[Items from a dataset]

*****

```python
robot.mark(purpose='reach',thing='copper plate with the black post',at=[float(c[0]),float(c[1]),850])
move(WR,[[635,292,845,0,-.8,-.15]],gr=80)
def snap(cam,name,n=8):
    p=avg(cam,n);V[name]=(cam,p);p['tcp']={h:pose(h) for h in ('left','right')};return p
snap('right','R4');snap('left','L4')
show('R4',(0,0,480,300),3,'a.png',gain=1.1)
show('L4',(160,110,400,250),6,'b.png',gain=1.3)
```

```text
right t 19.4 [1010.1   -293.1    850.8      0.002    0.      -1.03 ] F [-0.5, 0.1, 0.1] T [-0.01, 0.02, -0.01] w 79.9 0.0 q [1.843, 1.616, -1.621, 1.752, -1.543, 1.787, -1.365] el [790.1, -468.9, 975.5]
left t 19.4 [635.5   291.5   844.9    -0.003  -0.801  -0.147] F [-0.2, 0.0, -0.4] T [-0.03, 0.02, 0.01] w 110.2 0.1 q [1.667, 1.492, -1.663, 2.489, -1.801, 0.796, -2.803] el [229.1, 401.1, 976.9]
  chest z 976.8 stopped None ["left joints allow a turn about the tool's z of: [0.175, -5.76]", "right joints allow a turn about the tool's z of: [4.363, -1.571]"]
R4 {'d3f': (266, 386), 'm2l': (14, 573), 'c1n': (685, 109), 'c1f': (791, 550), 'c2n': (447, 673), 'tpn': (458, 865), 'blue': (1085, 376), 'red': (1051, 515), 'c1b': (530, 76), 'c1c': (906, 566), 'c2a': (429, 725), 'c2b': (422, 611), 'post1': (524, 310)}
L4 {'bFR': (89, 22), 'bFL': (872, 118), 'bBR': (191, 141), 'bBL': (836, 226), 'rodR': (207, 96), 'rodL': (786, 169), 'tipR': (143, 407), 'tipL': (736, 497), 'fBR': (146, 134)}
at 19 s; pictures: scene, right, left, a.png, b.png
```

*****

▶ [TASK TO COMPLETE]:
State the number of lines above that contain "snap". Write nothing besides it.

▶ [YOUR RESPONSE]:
2